近くの病院から褥瘡ドックで紹介入院になった患者さんがいました。その患者さんは予定通り1か月間の入院中に予防法や治療法を立案し褥瘡を治療していきました。いつものように、それらの内容を写真とともにレポートとして作成し退院時にお渡ししてもとの病院に転院されたところ、転院先で、当院のやり方を他の入院患者さんにも実践していただいたことで、その後その病院での褥瘡発生を少なくすることに役立ったというお話を聞きました。こうしたことは「地域連携」の力だと感じました。私たちはこのように褥瘡に対するよりよい処置について、地域で共有していくことを目指さなければと思いました。

褥瘡への対応方法

一方で、医療機関を移動することで褥瘡に対する処置が変わってしまい、再び褥瘡ができてしまうこともあります。たとえば、褥瘡ドックで治癒してもとの施設へ退院した方が、半年後にさらに別の施設へと転々としているうちに、当院初診時とほぼ同じ部位に褥瘡ができ、再度当院へ紹介されることもあると考えられます。いくつかの医療機関への入退院を繰り返すうちに、褥瘡の予防のために用意したクッションはなくなり、どこにクッションを当てるかを説明した写真やレポートを用意していたとしても、その対処は続けられていないと考えられることもあります。

▲左の状態で自宅から当院へ入院された患者さんは、95日間の入院で右の状態となり施設へ転院しました。その際クッションをどこに使用するかなどを申し送りました。 

床ずれの症状

▲車いすでの座位時やギャッジアップ時には尾骨に力がかかり、仰臥位時には右仙腸関節部に力が加わることがわかっていたものの、再発がみられた例

褥瘡医療はここ20年で急激に進歩して円座の使用や2時間ごとの体位変換が褥瘡予防に有用など、以前の常識も否定され大きく変化してきました。以前の褥瘡の知識で褥瘡医療に携わっている医療従事者は少なくなったかもしれませんが、残念ながら近年の褥瘡予防の実際が医療・介護の現場に十分に浸透し、実践されているとはいえないとも考えられます。
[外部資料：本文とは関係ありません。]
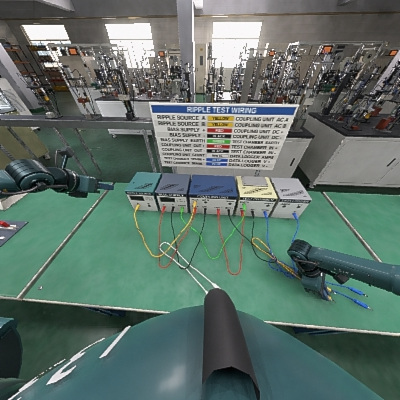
褥瘡発生のリスクがあるかをまず評価してリスクのある方に対しては、褥瘡が発生する前から予防を行うことがとても重要です。対策をとったとしても不幸にして褥瘡が発生した場合は、予防を実践した上で治療にあたります。そして褥瘡が治ったあとも継続して褥瘡の予防をし続けることが必要です。しかし、体圧分散寝具やクッションなどの資源が不足していると、褥瘡を有する患者さんへの対応を手厚くするために褥瘡が治癒した患者さんの対応が手薄になりがちです。その結果、時間をかけて治癒したのにもかかわらずあっという間に再発することが起きてしまうことがあります。1つの病院だけで褥瘡予防や教育を行って成果を上げても同じ医療圏の褥瘡の予防治療水準を上げなければ、治癒した褥瘡も再発して元の状態に逆戻りしてまいます。地域連携とは、単なる患者さんの紹介による移動ではなく褥瘡予防の水準が同じになるように知識や技術を啓蒙し伝えていくこと、すなわち教育の連携ではないかと考えています。こうした地域連携が生まれるようこれからも取り組みを続けていきたいと考えています。